The application of sutures to bring back the protruding ear is not an exact science. The sutures are tightened to what the surgeon believes to be an acceptable ear shape. While the vast majority of time it is a major improvement under- or over correction is always possible. An overcorrected otoplasty is often called a telephone ear deformity because the ear now lies too close to the side of the head.

The presentation of a telephone ear deformity is variable. The hallmark of its existence is that the center of the ear is the most retruded part of the ear. This is seen as a ‘lost’ helical rim that now sits behind the anthelical rim. In some cases this is extreme and in others it can be quite subtle. But in the end it is the patient’s interpretation of its presence is what matters.          

Case Study: This male had a prior otoplasty years before which he felt was a bit overcorrected. The overcorrection was seen in the center third of the ear where the helical rim was at or just behind the anti helical rim. The direction of desired elevation of the helical rim was marked one each ear. 

Under local anesthesia a small postauricular incision was made in the crease. The ear cartilage was released from the deep temporal fascia out to the helical rim by removing all scar. Partial thickness cuts were made longitudinally in the cartilage. Tissue bank strips of rib cartilage were thawed and cut to length to fit into created pocket in a transverse orientation. This created a strut to hold the released ear cartilage more outward. The small incision was closed into layers and covered with a tissue glue for a dressing.

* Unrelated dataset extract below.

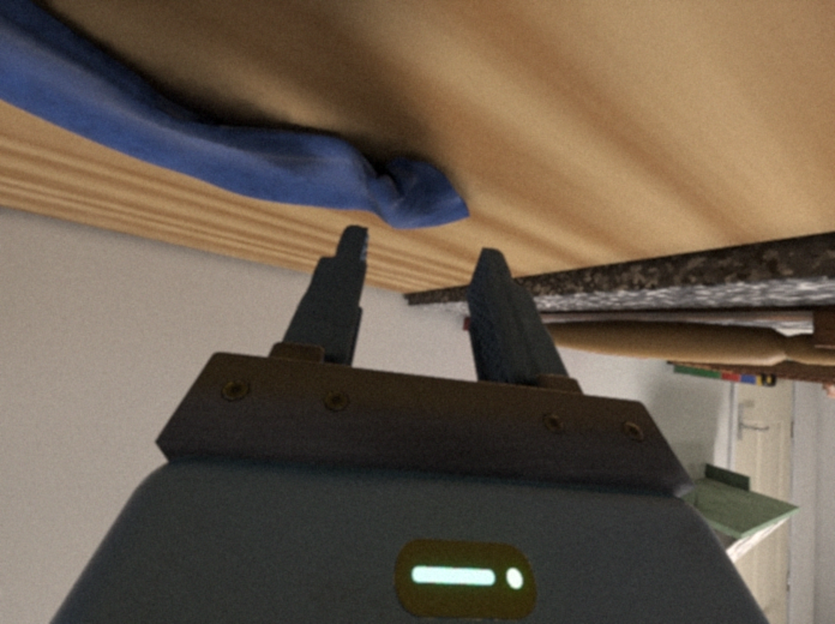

The immediate partial otoplasty reversal change could be seen. My observation has been that this changes little as the swelling subsides and the graft heals.

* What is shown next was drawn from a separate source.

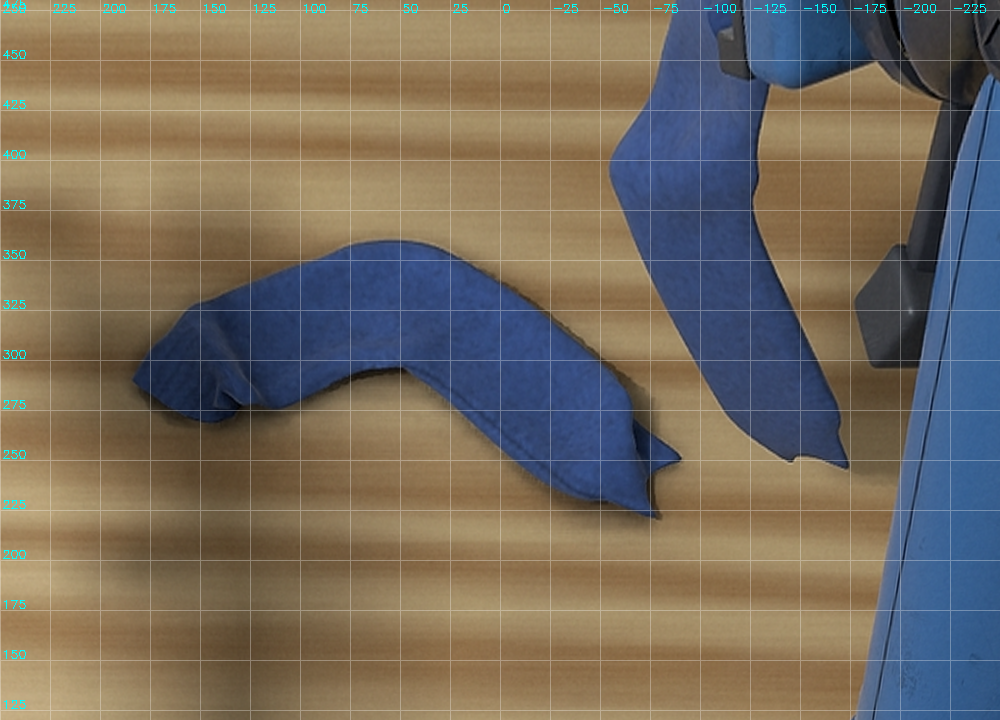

Trying to bring an ear back out, even for a small amount of change, requires structural support to do so. In essence it is a form of propping up the ear once it has been released. While a variety of materials and grafts can be used to do so the use of allogeneic or tissue bank rib cartilage offers an alternative that biologically lies somewhere between an implant and using the patient’s own cartilage. At the least it avoids a donor site harvest. But it does provide good structural support that is easily adaptable to the created postauricular tissue pocket.

Case Highlights:

1) The overcorrected otoplasty is typically seen by loss of view of the outer helical rim behind the anti helical fold in the central portion of the ear in the front view.

2) Postauricular release and vertical strut grafting with tissue bank rib cartilage brings the central helical rim put from behind the antihelical rim.

3) The cartilage graft is believed to incorporate into the natural ear cartilage through fibrous union long term.